My faith in my dough making abilities dwindled more.

It won’t stop me though. I love a challenge. I will keep doughing until I get it right. In the meantime.. you must try these delicious cheese and onion pasties.

Shortcrust Pastry Recipe:

source: the food and nutrition class of Ms Grey

1 cup all purpose flour

2 tbsp margarine (I used butter)

2 tbsp shortening

1/4 tsp salt

2 to 3 tablespoons ice cold water.

Directions:

Sift flour and salt into a bowl

Add in margarine and shortening and cut it in with a round bladed knife.

Rub in with fingertips until mixture looks like breadcrumbs.

Add 2 tbsp water and stir with knife. If it doesn’t start to bind(form into large lumps) then add a little more water.

When the mixture starts to bind, gather together by hand and form into a smooth ball.

Wrap up in cling wrap and set in fridge or use immediately for recipe of your choice.

Cheese and Onion Pasties Recipe:

source: the food and nutrition class of Ms Grey

 

1 cup Shortcrust Pastry

2 ounces of grated cheese

1 small onion, chopped

salt and pepper to taste

1 beaten egg

 

Directions

Roll out pastry to 1/8 thick and cut into 6 circles (use the lid of a jar as a guide)

Chop onion and mix with grated cheese and half of beaten egg

Add salt and pepper

Damp the edges of the pastry circles and divide the mixture evenly into the centre of each

Bring the edges together and press firmly to seal and pinch or flute to neaten

Brush sides with beaten eggs to glaze and prick once or twice.

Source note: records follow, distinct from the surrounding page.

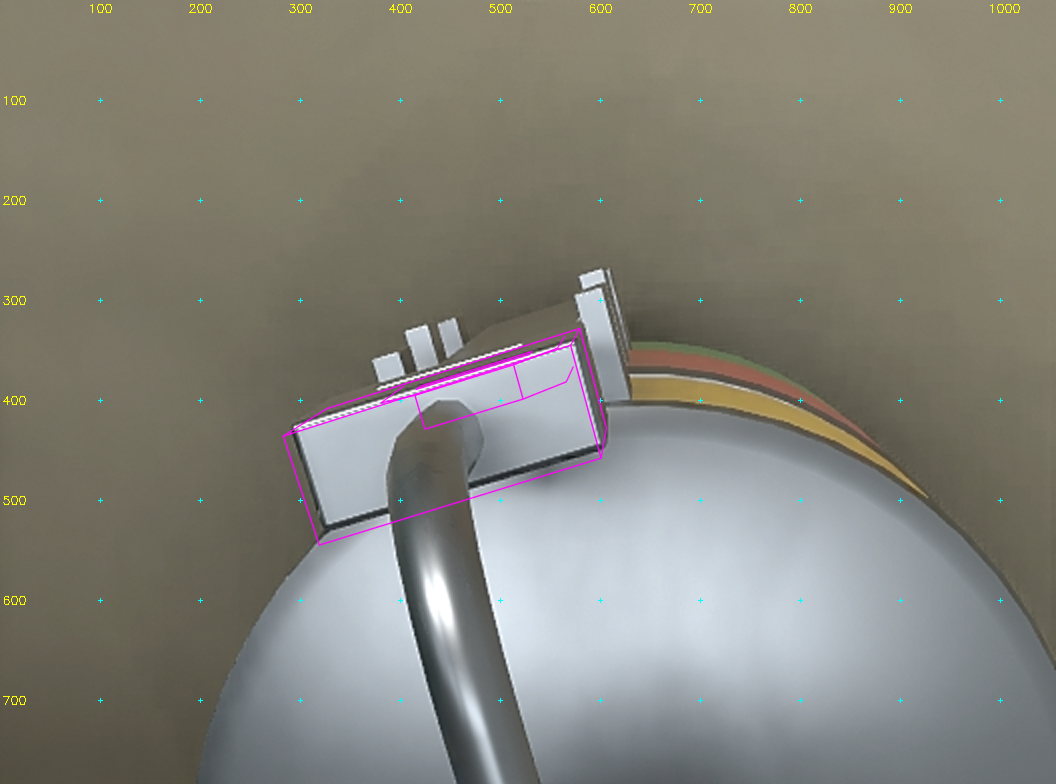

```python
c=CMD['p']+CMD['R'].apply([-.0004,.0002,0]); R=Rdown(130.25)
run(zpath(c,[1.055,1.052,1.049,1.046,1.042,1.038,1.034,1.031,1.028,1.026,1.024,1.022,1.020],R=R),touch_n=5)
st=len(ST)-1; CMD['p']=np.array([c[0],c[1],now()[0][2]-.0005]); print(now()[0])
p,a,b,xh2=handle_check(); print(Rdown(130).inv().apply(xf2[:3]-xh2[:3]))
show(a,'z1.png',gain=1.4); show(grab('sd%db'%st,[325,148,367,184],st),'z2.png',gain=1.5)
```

Place on lightly greased baking sheet and bake at 400 degrees for about 20 minutes to lightly brown.

 

For your Pastry Kings and Queens out there that make this recipe.. please feel free to share the link to a picture and share tips in my comments! I love a tip or two or three :)

And do enjoy it. These were DELICIOUS!! It was quite fitting to have these in honor of our new Royal Highness!

Wednesday, April 27, 2011

Metemgee (Metem)… Can I call it Heaven Stew?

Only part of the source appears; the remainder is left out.